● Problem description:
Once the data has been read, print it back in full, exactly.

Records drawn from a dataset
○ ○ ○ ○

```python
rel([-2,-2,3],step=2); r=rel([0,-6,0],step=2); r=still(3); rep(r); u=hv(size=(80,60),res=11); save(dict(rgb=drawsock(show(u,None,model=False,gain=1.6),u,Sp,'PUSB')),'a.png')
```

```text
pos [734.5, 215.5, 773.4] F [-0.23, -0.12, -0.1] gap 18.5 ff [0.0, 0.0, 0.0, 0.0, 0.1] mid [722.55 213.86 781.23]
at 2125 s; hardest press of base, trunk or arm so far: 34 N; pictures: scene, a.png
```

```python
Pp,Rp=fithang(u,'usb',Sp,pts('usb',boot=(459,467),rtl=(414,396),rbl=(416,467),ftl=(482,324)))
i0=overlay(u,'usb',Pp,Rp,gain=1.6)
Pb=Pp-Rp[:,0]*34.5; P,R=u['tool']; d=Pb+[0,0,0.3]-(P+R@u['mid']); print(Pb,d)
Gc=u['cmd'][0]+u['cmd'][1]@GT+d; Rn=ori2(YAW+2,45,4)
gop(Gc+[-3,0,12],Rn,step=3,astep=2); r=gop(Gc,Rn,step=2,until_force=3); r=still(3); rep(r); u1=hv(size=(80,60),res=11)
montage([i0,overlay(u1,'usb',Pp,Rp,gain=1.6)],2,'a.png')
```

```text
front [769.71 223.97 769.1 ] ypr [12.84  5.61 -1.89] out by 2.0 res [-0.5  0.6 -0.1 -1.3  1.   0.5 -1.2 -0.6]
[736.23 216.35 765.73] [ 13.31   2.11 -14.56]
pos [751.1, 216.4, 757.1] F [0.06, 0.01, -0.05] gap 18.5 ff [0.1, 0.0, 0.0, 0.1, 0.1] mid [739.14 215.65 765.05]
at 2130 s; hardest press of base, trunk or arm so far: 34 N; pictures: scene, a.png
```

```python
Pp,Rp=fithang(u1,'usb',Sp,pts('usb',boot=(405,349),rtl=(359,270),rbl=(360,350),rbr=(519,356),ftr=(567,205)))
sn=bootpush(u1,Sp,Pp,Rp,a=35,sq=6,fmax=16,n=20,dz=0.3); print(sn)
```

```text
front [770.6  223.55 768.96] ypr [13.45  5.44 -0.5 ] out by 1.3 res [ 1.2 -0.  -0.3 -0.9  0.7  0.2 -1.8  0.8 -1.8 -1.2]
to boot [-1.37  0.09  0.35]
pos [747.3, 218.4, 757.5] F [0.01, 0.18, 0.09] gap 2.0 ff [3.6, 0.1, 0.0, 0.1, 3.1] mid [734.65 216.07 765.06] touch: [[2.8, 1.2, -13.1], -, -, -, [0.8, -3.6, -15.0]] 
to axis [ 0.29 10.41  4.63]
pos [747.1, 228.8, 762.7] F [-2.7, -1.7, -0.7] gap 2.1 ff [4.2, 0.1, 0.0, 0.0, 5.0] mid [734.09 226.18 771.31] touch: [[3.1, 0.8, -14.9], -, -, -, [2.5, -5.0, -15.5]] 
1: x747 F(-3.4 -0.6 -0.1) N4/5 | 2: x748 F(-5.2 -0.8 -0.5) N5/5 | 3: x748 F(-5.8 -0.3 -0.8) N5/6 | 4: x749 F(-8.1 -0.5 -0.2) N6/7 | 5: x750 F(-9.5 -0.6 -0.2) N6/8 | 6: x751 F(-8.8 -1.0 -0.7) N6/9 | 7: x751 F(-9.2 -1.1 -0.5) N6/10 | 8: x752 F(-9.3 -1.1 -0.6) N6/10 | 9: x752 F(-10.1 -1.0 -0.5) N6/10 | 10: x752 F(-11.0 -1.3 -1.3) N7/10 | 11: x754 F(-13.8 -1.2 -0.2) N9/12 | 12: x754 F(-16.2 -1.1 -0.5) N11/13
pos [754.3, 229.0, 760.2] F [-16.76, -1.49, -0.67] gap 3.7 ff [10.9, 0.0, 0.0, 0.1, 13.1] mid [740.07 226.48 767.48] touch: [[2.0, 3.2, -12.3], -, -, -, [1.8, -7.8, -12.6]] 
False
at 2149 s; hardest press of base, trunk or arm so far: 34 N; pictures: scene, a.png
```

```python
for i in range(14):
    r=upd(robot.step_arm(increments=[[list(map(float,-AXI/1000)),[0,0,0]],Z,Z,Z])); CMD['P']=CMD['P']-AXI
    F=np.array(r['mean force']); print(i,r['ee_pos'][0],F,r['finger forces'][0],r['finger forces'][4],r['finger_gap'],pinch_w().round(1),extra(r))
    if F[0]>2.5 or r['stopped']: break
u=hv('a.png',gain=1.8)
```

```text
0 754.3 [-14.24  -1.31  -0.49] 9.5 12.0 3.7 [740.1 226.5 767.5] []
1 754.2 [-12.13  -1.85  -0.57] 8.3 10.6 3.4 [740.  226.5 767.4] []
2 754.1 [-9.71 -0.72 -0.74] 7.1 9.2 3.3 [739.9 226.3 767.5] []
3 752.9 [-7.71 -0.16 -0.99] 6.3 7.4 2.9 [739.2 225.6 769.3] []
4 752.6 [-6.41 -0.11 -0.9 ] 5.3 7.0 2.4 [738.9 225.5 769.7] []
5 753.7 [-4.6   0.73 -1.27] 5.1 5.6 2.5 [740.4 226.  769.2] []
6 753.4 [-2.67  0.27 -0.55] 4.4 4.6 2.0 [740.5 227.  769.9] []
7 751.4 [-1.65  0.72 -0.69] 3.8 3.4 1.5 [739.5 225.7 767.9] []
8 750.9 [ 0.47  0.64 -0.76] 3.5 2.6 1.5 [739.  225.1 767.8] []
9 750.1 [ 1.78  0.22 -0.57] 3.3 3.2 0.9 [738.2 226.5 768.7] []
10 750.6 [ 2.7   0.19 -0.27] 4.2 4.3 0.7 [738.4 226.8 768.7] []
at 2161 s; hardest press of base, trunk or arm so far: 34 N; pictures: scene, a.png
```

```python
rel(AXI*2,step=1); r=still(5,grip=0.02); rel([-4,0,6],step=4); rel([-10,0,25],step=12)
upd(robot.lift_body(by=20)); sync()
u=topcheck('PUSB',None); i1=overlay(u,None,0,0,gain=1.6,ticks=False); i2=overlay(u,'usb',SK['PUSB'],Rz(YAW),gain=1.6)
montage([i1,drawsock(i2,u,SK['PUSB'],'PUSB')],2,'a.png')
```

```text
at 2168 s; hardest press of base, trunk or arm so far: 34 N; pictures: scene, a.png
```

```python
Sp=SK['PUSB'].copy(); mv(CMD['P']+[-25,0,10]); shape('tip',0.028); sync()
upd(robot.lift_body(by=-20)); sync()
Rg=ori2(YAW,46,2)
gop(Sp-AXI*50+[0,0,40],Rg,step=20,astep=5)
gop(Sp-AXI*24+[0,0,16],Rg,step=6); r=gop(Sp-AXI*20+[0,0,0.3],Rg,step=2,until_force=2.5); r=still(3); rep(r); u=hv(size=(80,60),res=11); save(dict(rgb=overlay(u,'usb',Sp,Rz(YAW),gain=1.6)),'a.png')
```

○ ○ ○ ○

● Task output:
```python
rel([-2,-2,3],step=2); r=rel([0,-6,0],step=2); r=still(3); rep(r); u=hv(size=(80,60),res=11); save(dict(rgb=drawsock(show(u,None,model=False,gain=1.6),u,Sp,'PUSB')),'a.png')
```

```text
pos [734.5, 215.5, 773.4] F [-0.23, -0.12, -0.1] gap 18.5 ff [0.0, 0.0, 0.0, 0.0, 0.1] mid [722.55 213.86 781.23]
at 2125 s; hardest press of base, trunk or arm so far: 34 N; pictures: scene, a.png
```

```python
Pp,Rp=fithang(u,'usb',Sp,pts('usb',boot=(459,467),rtl=(414,396),rbl=(416,467),ftl=(482,324)))
i0=overlay(u,'usb',Pp,Rp,gain=1.6)
Pb=Pp-Rp[:,0]*34.5; P,R=u['tool']; d=Pb+[0,0,0.3]-(P+R@u['mid']); print(Pb,d)
Gc=u['cmd'][0]+u['cmd'][1]@GT+d; Rn=ori2(YAW+2,45,4)
gop(Gc+[-3,0,12],Rn,step=3,astep=2); r=gop(Gc,Rn,step=2,until_force=3); r=still(3); rep(r); u1=hv(size=(80,60),res=11)
montage([i0,overlay(u1,'usb',Pp,Rp,gain=1.6)],2,'a.png')
```

```text
front [769.71 223.97 769.1 ] ypr [12.84  5.61 -1.89] out by 2.0 res [-0.5  0.6 -0.1 -1.3  1.   0.5 -1.2 -0.6]
[736.23 216.35 765.73] [ 13.31   2.11 -14.56]
pos [751.1, 216.4, 757.1] F [0.06, 0.01, -0.05] gap 18.5 ff [0.1, 0.0, 0.0, 0.1, 0.1] mid [739.14 215.65 765.05]
at 2130 s; hardest press of base, trunk or arm so far: 34 N; pictures: scene, a.png
```

```python
Pp,Rp=fithang(u1,'usb',Sp,pts('usb',boot=(405,349),rtl=(359,270),rbl=(360,350),rbr=(519,356),ftr=(567,205)))
sn=bootpush(u1,Sp,Pp,Rp,a=35,sq=6,fmax=16,n=20,dz=0.3); print(sn)
```

```text
front [770.6  223.55 768.96] ypr [13.45  5.44 -0.5 ] out by 1.3 res [ 1.2 -0.  -0.3 -0.9  0.7  0.2 -1.8  0.8 -1.8 -1.2]
to boot [-1.37  0.09  0.35]
pos [747.3, 218.4, 757.5] F [0.01, 0.18, 0.09] gap 2.0 ff [3.6, 0.1, 0.0, 0.1, 3.1] mid [734.65 216.07 765.06] touch: [[2.8, 1.2, -13.1], -, -, -, [0.8, -3.6, -15.0]] 
to axis [ 0.29 10.41  4.63]
pos [747.1, 228.8, 762.7] F [-2.7, -1.7, -0.7] gap 2.1 ff [4.2, 0.1, 0.0, 0.0, 5.0] mid [734.09 226.18 771.31] touch: [[3.1, 0.8, -14.9], -, -, -, [2.5, -5.0, -15.5]] 
1: x747 F(-3.4 -0.6 -0.1) N4/5 | 2: x748 F(-5.2 -0.8 -0.5) N5/5 | 3: x748 F(-5.8 -0.3 -0.8) N5/6 | 4: x749 F(-8.1 -0.5 -0.2) N6/7 | 5: x750 F(-9.5 -0.6 -0.2) N6/8 | 6: x751 F(-8.8 -1.0 -0.7) N6/9 | 7: x751 F(-9.2 -1.1 -0.5) N6/10 | 8: x752 F(-9.3 -1.1 -0.6) N6/10 | 9: x752 F(-10.1 -1.0 -0.5) N6/10 | 10: x752 F(-11.0 -1.3 -1.3) N7/10 | 11: x754 F(-13.8 -1.2 -0.2) N9/12 | 12: x754 F(-16.2 -1.1 -0.5) N11/13
pos [754.3, 229.0, 760.2] F [-16.76, -1.49, -0.67] gap 3.7 ff [10.9, 0.0, 0.0, 0.1, 13.1] mid [740.07 226.48 767.48] touch: [[2.0, 3.2, -12.3], -, -, -, [1.8, -7.8, -12.6]] 
False
at 2149 s; hardest press of base, trunk or arm so far: 34 N; pictures: scene, a.png
```

```python
for i in range(14):
    r=upd(robot.step_arm(increments=[[list(map(float,-AXI/1000)),[0,0,0]],Z,Z,Z])); CMD['P']=CMD['P']-AXI
    F=np.array(r['mean force']); print(i,r['ee_pos'][0],F,r['finger forces'][0],r['finger forces'][4],r['finger_gap'],pinch_w().round(1),extra(r))
    if F[0]>2.5 or r['stopped']: break
u=hv('a.png',gain=1.8)
```

```text
0 754.3 [-14.24  -1.31  -0.49] 9.5 12.0 3.7 [740.1 226.5 767.5] []
1 754.2 [-12.13  -1.85  -0.57] 8.3 10.6 3.4 [740.  226.5 767.4] []
2 754.1 [-9.71 -0.72 -0.74] 7.1 9.2 3.3 [739.9 226.3 767.5] []
3 752.9 [-7.71 -0.16 -0.99] 6.3 7.4 2.9 [739.2 225.6 769.3] []
4 752.6 [-6.41 -0.11 -0.9 ] 5.3 7.0 2.4 [738.9 225.5 769.7] []
5 753.7 [-4.6   0.73 -1.27] 5.1 5.6 2.5 [740.4 226.  769.2] []
6 753.4 [-2.67  0.27 -0.55] 4.4 4.6 2.0 [740.5 227.  769.9] []
7 751.4 [-1.65  0.72 -0.69] 3.8 3.4 1.5 [739.5 225.7 767.9] []
8 750.9 [ 0.47  0.64 -0.76] 3.5 2.6 1.5 [739.  225.1 767.8] []
9 750.1 [ 1.78  0.22 -0.57] 3.3 3.2 0.9 [738.2 226.5 768.7] []
10 750.6 [ 2.7   0.19 -0.27] 4.2 4.3 0.7 [738.4 226.8 768.7] []
at 2161 s; hardest press of base, trunk or arm so far: 34 N; pictures: scene, a.png
```

```python
rel(AXI*2,step=1); r=still(5,grip=0.02); rel([-4,0,6],step=4); rel([-10,0,25],step=12)
upd(robot.lift_body(by=20)); sync()
u=topcheck('PUSB',None); i1=overlay(u,None,0,0,gain=1.6,ticks=False); i2=overlay(u,'usb',SK['PUSB'],Rz(YAW),gain=1.6)
montage([i1,drawsock(i2,u,SK['PUSB'],'PUSB')],2,'a.png')
```

```text
at 2168 s; hardest press of base, trunk or arm so far: 34 N; pictures: scene, a.png
```

```python
Sp=SK['PUSB'].copy(); mv(CMD['P']+[-25,0,10]); shape('tip',0.028); sync()
upd(robot.lift_body(by=-20)); sync()
Rg=ori2(YAW,46,2)
gop(Sp-AXI*50+[0,0,40],Rg,step=20,astep=5)
gop(Sp-AXI*24+[0,0,16],Rg,step=6); r=gop(Sp-AXI*20+[0,0,0.3],Rg,step=2,until_force=2.5); r=still(3); rep(r); u=hv(size=(80,60),res=11); save(dict(rgb=overlay(u,'usb',Sp,Rz(YAW),gain=1.6)),'a.png')
```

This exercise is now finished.